Admitindo que a expectativa dos juízes do Palácio Ratton era que a nova versão da lei tivesse tido em conta as alterações “insinuadas” pelo TC no seu primeiro acórdão sobre este assunto Caupers admitiu que apesar dos esforços de “clarificação” e “densificação” de conceitos, a AR foi “mais além”, alterando "aspetos essencias" da versão anterior. Impõe-se a dúvida de perceber se a exigência de sofrimento físico, psicológico ou espiritual é “cumulativa” ou "alternativa", frisou.

Segundo o presidente do TC, há alternativas interpretativas “possíveis” e “plausíveis” derivadas dessa dúvida que conduzem a “resultados práticos antagónicos”.

Mais: Caupers alertou “se é possível garantir o acesso a todas as pessoas que em consequência de uma das mencionadas situações clínicas sofram intensamente seja qual for a tipologia”. E deu um exemplo: interessa perceber "se um doente a quem tenha sido diagnosticado um cancro com prognóstico de esperança média de vida limitado ou um doente com ELA sem sofrimento físico tem ou não acesso à morte medicamente assistida não punível".

O presidente do TC reiterou ainda que as condições em que morte medicamente assistida é legalmente admissível têm que ser “claras”, “antecipáveis” e "controláveis".

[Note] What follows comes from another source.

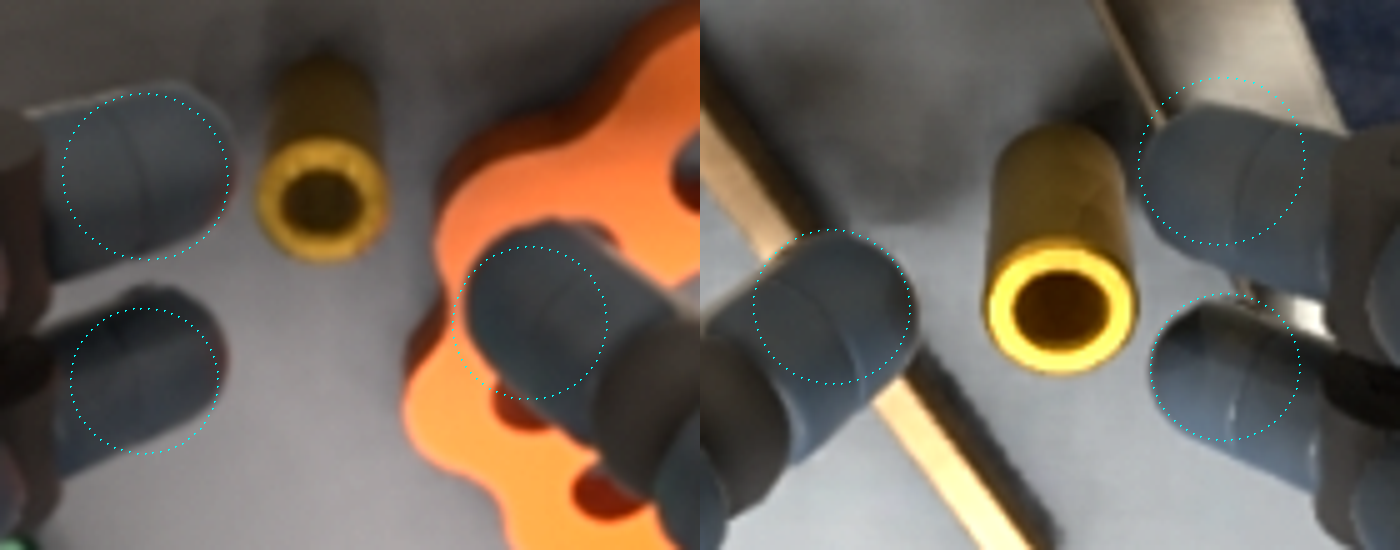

Marcelo devolve diploma ao Parlamento

A leitura pública da decisão relativa ao pedido de fiscalização abstrata preventiva requerida pelo Chefe de Estado aconteceu esta segunda-feira depois de ter terminado o prazo de 25 dias para os juízes do Palácio Ratton se pronunciarem sobre o novo texto da eutanásia. Agora, o Presidente da República volta a devolver a lei ao Parlamento, onde o assunto já foi aprovado três vezes.

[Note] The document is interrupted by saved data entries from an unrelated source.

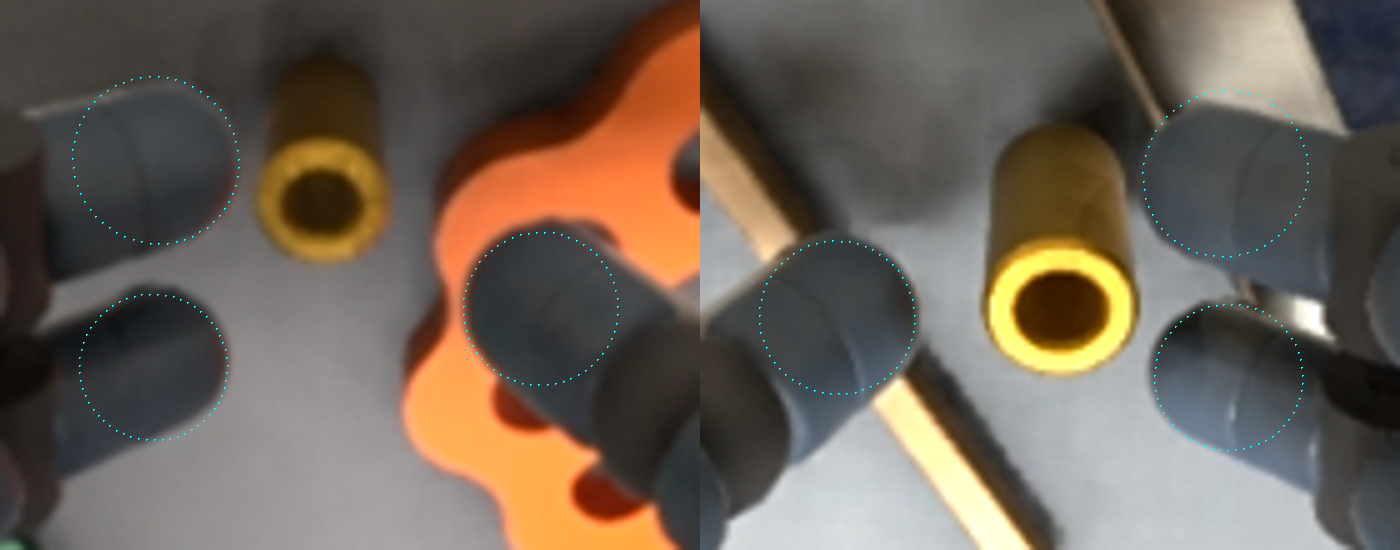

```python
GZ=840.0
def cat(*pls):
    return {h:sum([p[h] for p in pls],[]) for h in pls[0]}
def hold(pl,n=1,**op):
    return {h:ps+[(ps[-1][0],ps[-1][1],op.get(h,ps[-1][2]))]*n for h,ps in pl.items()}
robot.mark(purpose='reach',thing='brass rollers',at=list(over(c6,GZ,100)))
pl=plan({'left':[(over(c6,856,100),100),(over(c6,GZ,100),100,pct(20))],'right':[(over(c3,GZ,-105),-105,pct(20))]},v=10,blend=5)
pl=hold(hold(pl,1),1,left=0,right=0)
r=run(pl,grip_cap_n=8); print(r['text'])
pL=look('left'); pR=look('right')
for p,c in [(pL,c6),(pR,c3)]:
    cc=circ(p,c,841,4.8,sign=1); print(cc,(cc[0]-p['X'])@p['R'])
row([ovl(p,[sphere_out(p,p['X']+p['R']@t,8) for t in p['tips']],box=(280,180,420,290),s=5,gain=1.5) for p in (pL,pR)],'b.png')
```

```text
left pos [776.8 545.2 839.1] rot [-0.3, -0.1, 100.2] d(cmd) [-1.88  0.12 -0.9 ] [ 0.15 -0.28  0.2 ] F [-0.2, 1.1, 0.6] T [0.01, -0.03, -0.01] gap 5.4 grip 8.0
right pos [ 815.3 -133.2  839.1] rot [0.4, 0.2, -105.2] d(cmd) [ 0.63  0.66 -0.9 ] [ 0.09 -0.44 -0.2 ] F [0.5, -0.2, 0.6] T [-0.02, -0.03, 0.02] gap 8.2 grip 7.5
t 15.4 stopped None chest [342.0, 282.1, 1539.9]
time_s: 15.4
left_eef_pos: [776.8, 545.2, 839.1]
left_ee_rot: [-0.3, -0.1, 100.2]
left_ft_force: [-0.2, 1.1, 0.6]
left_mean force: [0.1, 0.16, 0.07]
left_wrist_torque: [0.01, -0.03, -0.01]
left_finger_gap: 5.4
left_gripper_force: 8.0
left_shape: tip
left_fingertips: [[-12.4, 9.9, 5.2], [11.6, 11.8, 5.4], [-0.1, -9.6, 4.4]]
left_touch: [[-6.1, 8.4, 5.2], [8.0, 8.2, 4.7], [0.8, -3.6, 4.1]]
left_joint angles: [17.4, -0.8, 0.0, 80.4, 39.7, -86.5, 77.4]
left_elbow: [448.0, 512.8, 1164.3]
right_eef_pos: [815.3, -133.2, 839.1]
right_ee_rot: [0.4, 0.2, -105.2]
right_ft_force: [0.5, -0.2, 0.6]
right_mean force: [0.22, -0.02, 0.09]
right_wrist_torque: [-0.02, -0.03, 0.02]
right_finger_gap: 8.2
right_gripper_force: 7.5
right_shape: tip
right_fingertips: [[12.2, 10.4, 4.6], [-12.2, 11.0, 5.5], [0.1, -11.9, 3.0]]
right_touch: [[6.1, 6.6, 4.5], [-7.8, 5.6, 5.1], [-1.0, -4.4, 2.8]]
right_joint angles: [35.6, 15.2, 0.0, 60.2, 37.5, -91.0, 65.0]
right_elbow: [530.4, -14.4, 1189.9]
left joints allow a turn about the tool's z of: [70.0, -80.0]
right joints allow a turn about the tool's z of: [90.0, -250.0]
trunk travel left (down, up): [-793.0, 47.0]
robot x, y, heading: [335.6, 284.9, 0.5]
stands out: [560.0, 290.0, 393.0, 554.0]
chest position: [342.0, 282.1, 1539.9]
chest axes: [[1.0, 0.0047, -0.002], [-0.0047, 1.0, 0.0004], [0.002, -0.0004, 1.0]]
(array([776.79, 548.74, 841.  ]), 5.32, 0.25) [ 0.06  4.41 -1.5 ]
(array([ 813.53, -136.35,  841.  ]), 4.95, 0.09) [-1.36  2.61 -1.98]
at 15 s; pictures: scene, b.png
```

“Tendo-se o Tribunal Constitucional pronunciado hoje pela inconstitucionalidade de preceitos da nova versão do decreto da Assembleia da República sobre a morte medicamente assistida, o Presidente da República vai devolver, de novo, o diploma à Assembleia da República, sem promulgação”, anunciou quase de imediato a Presidência da República.

O novo texto da eutanásia – que deixou cair o termo “doença fatal”, e passa a exigir uma “lesão definitiva de gravidade extrema” ou “doença grave e incurável”– clarifica os conceitos de “doença grave e incurável”, “lesão definitiva de gravidade extrema” e “sofrimento de grande intensidade”.

O decreto estabelece ainda um prazo mínimo de dois meses desde o início do procedimento até à concretização da morte medicamente assistida, assim como a obrigatoriedade de acompanhamento psicológico, “salvo se o doente o rejeitar expressamente” por escrito.

Segundo o diploma, define-se como morte medicamente assistida a que “ocorre por decisão da própria pessoa, em exercício do seu direito fundamental à autodeterminação e livre desenvolvimento da personalidade, quando praticada ou ajudada por profissionais de saúde”. A decisão terá que ser tomada por maiores de 18 anos, “cuja vontade seja atual e reiterada, séria, livre e esclarecida”, vinca o texto.

Foi no passado dia 4 de janeiro que o Presidente da República remeteu o diploma para o TC, defendendo a importância de se garantir a “segurança jurídica” e responder às exigências que o próprio tribunal apontou quando apreciou a lei em 2021.

Em declarações feitas por ocasião do envio do pedido ao TC, Marcelo Rebelo de Sousa invocou ainda o facto de as Regiões Autónomas não terem sido ouvidas no âmbito deste processo, após alertas dos presidentes das Assembleias Legislativas da Madeira e dos Açores por terem autonomia na política de saúde. “Quanto ao acesso dos cidadãos aos serviços públicos de Saúde, para a efetiva aplicação desse regime substantivo, o diploma só se refere a estruturas competentes exclusivamente no território do Continente (Serviço Nacional de Saúde, Inspeção-Geral das Atividades de Saúde, Direção-Geral de Saúde), em que não cabem as Regiões Autónomas”, vincava o PR.

O diploma foi aprovado pela terceira vez no Parlamento, no passado dia 9 de dezembro, com os votos a favor da maioria da bancada do PS, IL, BE, de seis deputados do PSD e dos deputados únicos do PAN e Livre. PCP e Chega votaram contra.